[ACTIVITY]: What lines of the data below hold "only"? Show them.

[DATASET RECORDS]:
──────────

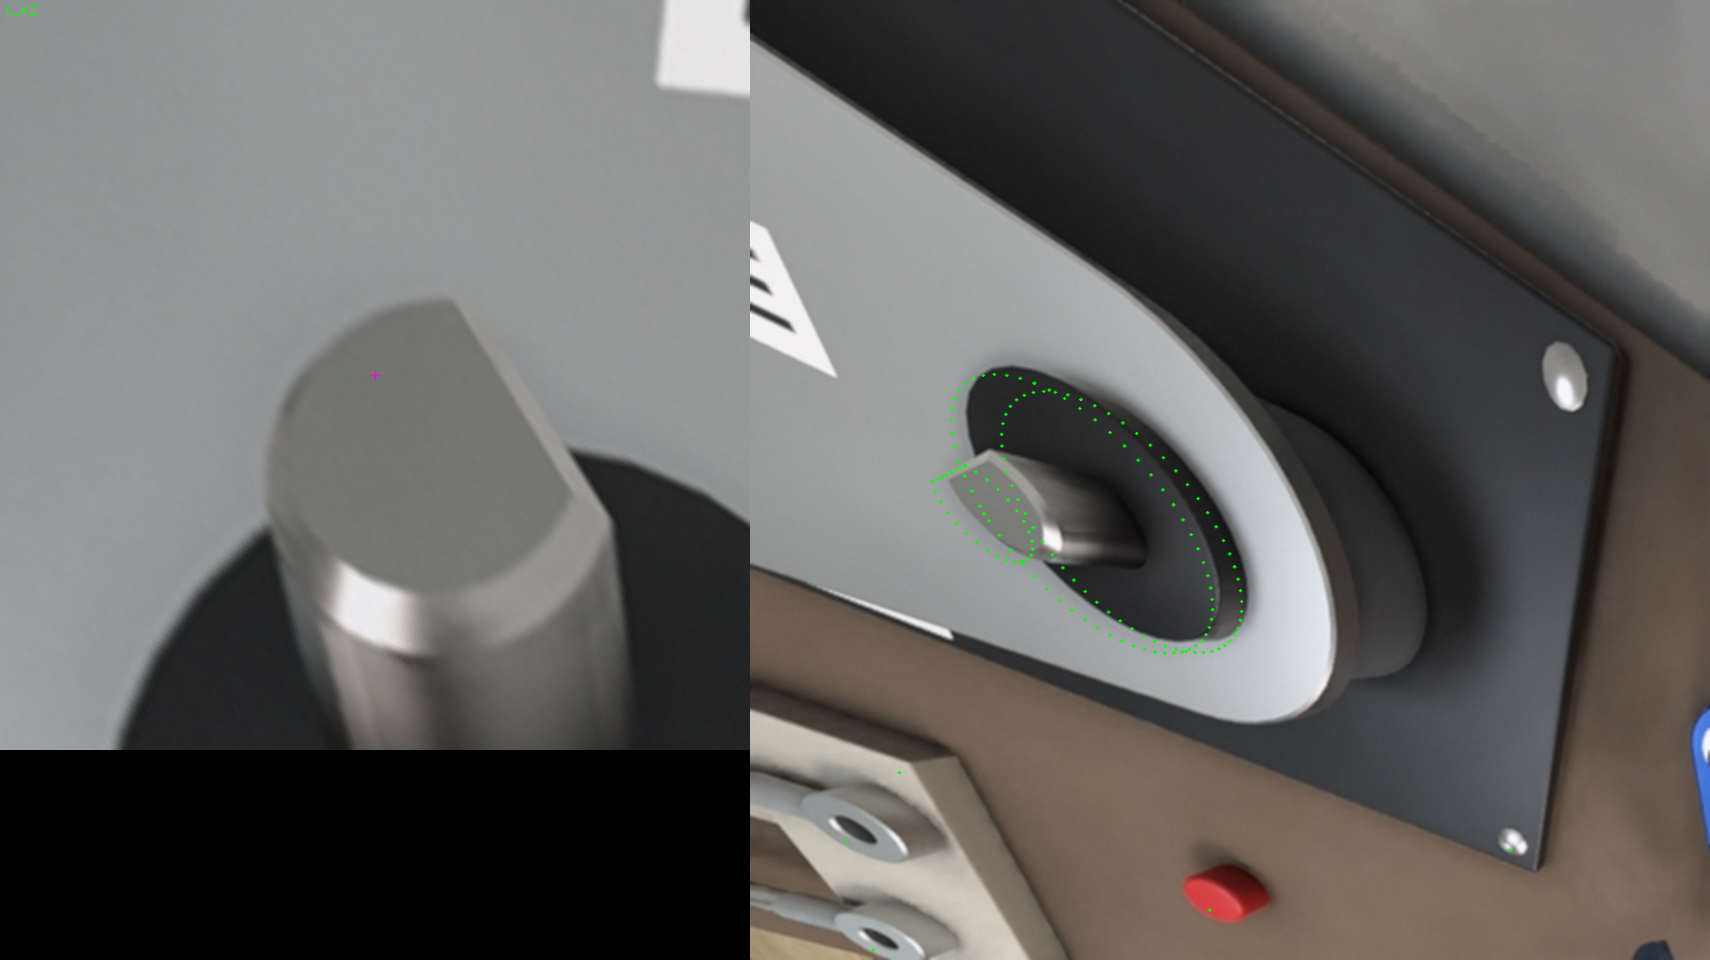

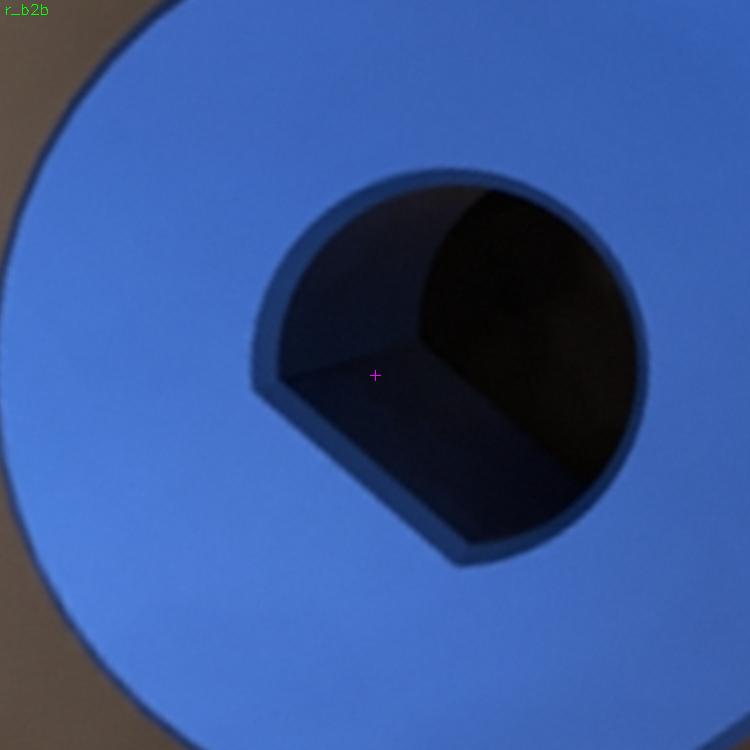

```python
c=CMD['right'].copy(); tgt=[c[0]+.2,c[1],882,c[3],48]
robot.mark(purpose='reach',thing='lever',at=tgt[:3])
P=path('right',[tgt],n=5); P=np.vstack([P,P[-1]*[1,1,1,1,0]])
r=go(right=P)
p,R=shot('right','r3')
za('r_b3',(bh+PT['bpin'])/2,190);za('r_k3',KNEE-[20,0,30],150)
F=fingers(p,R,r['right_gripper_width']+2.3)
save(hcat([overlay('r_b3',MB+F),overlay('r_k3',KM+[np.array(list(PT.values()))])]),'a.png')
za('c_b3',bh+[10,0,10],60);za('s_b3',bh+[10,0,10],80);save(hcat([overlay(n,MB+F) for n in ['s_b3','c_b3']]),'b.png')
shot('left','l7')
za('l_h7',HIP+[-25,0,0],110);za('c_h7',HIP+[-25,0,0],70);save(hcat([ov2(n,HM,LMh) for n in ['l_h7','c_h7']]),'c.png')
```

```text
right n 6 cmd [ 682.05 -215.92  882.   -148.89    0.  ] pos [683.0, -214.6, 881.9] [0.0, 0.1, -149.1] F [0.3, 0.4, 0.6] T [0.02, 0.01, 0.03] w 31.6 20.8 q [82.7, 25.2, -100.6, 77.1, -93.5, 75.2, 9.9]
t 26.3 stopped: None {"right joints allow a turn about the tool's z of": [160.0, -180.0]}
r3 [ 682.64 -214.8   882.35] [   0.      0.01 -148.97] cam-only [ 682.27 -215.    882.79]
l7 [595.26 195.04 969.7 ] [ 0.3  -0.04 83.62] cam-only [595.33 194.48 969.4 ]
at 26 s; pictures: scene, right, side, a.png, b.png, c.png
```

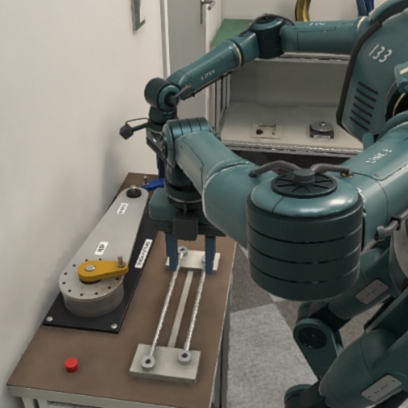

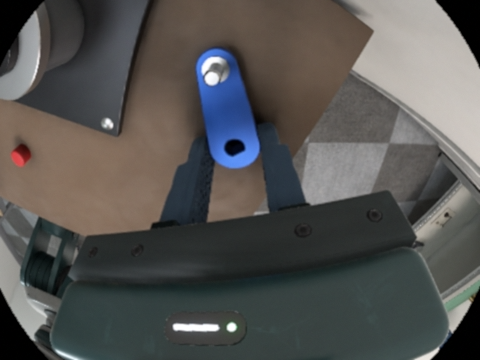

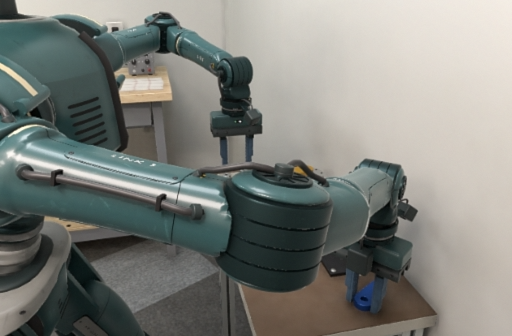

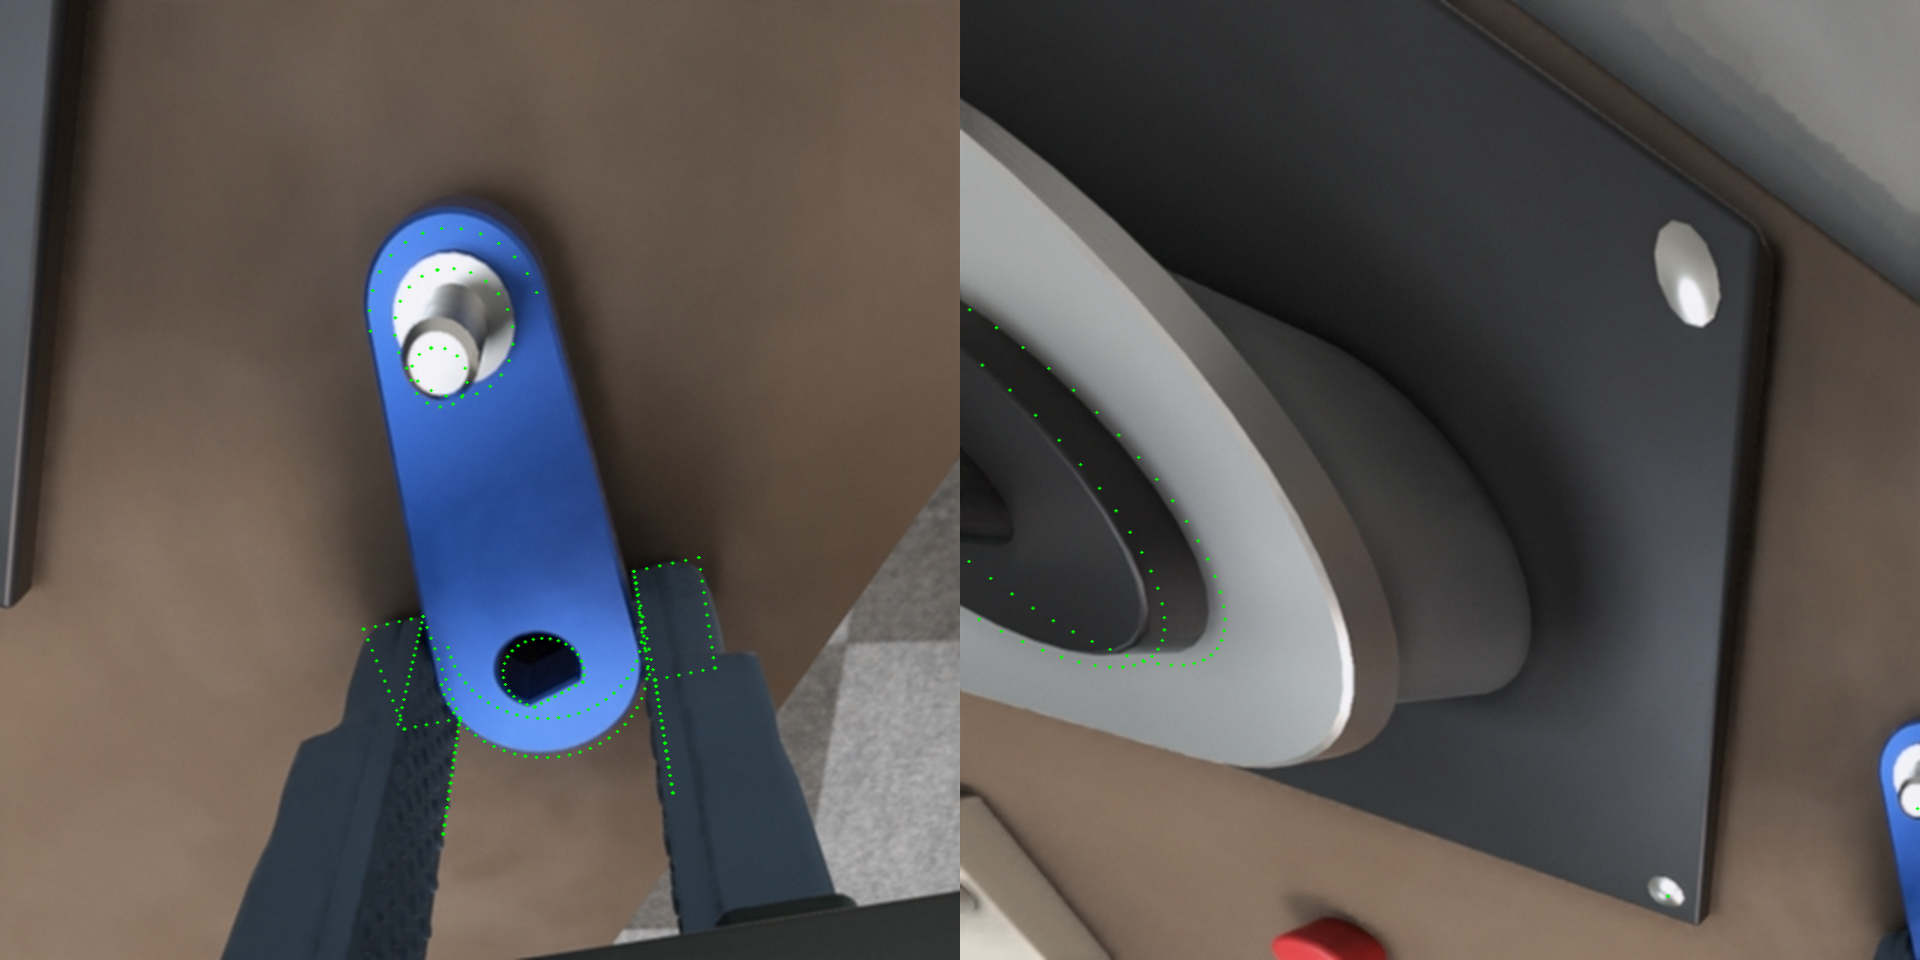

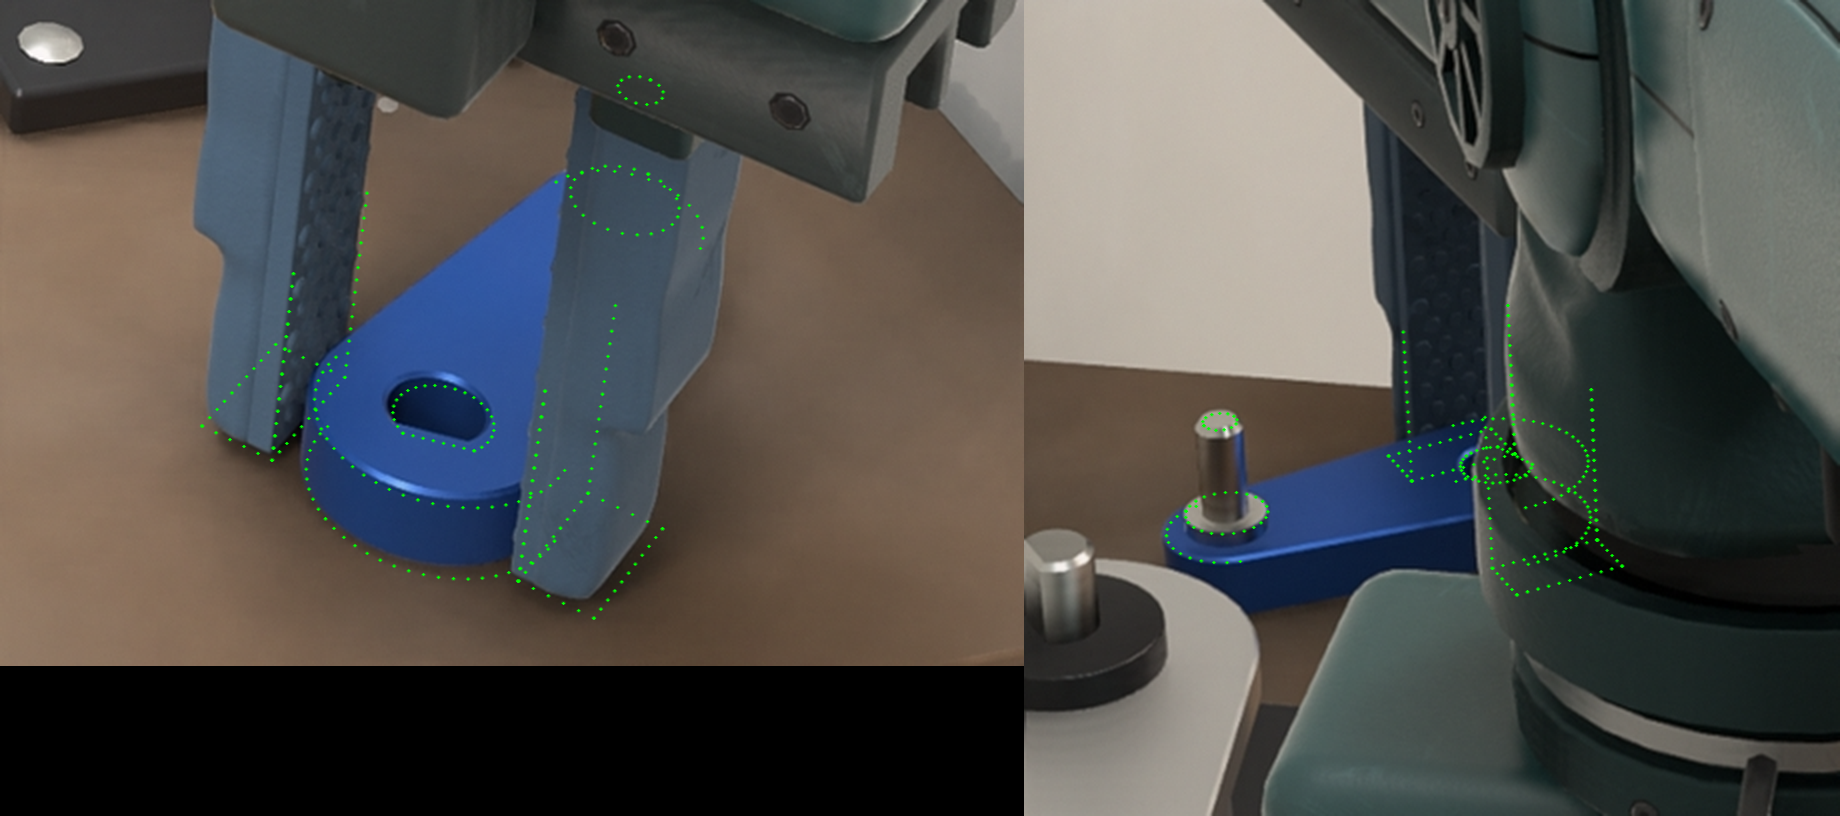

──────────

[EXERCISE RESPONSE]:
r3 [ 682.64 -214.8   882.35] [   0.      0.01 -148.97] cam-only [ 682.27 -215.    882.79]
l7 [595.26 195.04 969.7 ] [ 0.3  -0.04 83.62] cam-only [595.33 194.48 969.4 ]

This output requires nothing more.